The Journal of the Japanese Association of Mineralogists, Petrologists and Economic Geologists Volume 80, Issue 2

Accretionary lapilli formed by the eruption of Sakurajima volcano

Accretionary lapilli were formed by the eruption of Sakurajima volcano on the 22nd of May, 1983. The accretionary lapilli have been studied mineralogically. Each accretionary lapillus contains commonly crystals of gypsum and spherical vacant spaces. The gypsum was formed due to the reaction of moisture and sulfide which adhered to the surface of volcanic ash, and the spherical vacant spaces were bubbles formed in the fine particles of ash. Gypsum crystals were not found in the fresh volcanic ash from Sakurajima, but gypsum crystallized after the fresh volcanic ash got wet with water. Presence of gypsum crystals and bubbles in the accretionary lapilli suggests that fine particles of volcanic ash and moist condition are the most basic conditions amongst many conditions for the formation of accretionary lapilli.

Primitive olivine tholeiite from the Ryozen district, northeastern part of Fukushima Prefecture, Northeast Japan

High magnesian olivine basalts of lower Miocene age are distributed in the Ryozen district of the northeastern part of Fukushima Prefecture, Northeast Japan.
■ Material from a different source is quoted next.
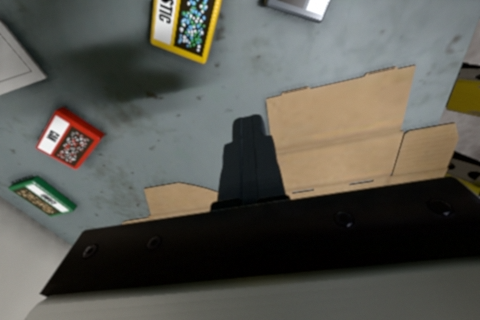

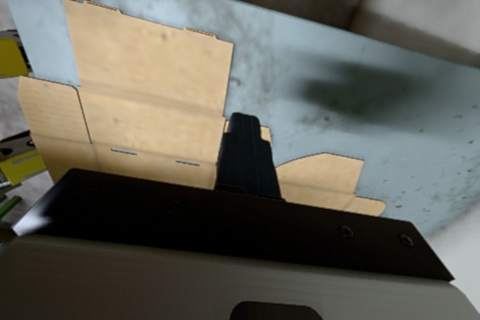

Olivine basalts have low FeO^*/MgO ratios (0.68-1.17) and high Cr contents (323-1193ppm). The olivine basalt R09 is sparsely phyric (phenocrysts of olivine and chromite 10⟨vol%), and the olivine phenocrysts have narrow compositional range (Fo=85-89) and high NiO contents (0.24-0.32%). The olivine phenocrysts of the olivine basalt R09 contain chromite only as inclusion. Fe-Mg partitioning of the olivine basalt R09 suggests that phenocryst of magnesian olivine (Fo=87) is in equilibrium with coexisting liquid (=groundmass).
These features strongly indicate that the olivine basalt R09 has primitive nature in chemical composition and may represent the primary olivine tholeiitic magma generated in the upper mantle.
Differentiated basalts having relatively high FeO^*/MgO ratios may be produced from the primary magma by the fractionation of magnesian olivine, chromite and clinopyroxene.

Petrology of Chokai volcano, northeastern Japan.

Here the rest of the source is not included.